[Wikimedia-l] The new narrowed focus by WMF (cleaner version)

David Goodman dggenwp at gmail.com
Mon Oct 22 00:54:05 UTC 2012

One obvious possibility for support is the chapters and the thematic
organizations; even if the WMF continues these fellowships as it
should, the other bodies in the movement should supplement them--it is
good to have more than one source of funds and more than one body
deciding on requests.  But whether their work can be actually
implemented at those levels is another matter.

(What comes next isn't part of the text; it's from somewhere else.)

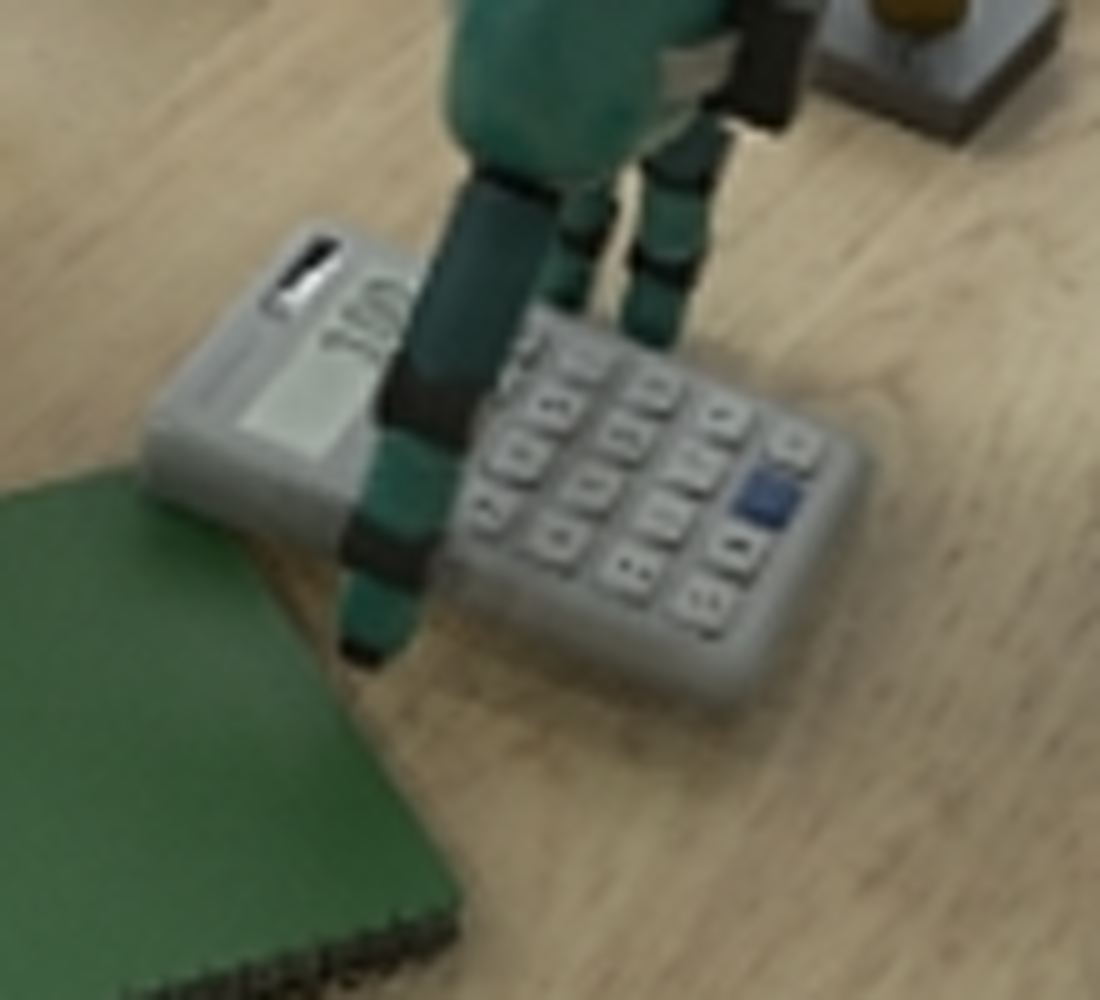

The proposal at meta says "the Wikimedia Foundation was never able to
resource the fellowships to the point where they could achieve
significant impact: " I don't think the resource at issue is primarily
money, considering that in all recent years we have had not only
surpluses, but greater than expected surpluses.  The resource which is
lacking is sufficient qualified people at the Foundation to work with
the fellows and help implement their projects. Rather than get such
people--which admittedly would require a change in WMF culture--the
WMF staff finds the easiest thing is to not even attempt to make the
improvements; it is too troublesome to deal with the good ideas of the
community, so the reaction is what one expects of self-protecting
incompetent bureaucracies: diminish the flow of good ideas.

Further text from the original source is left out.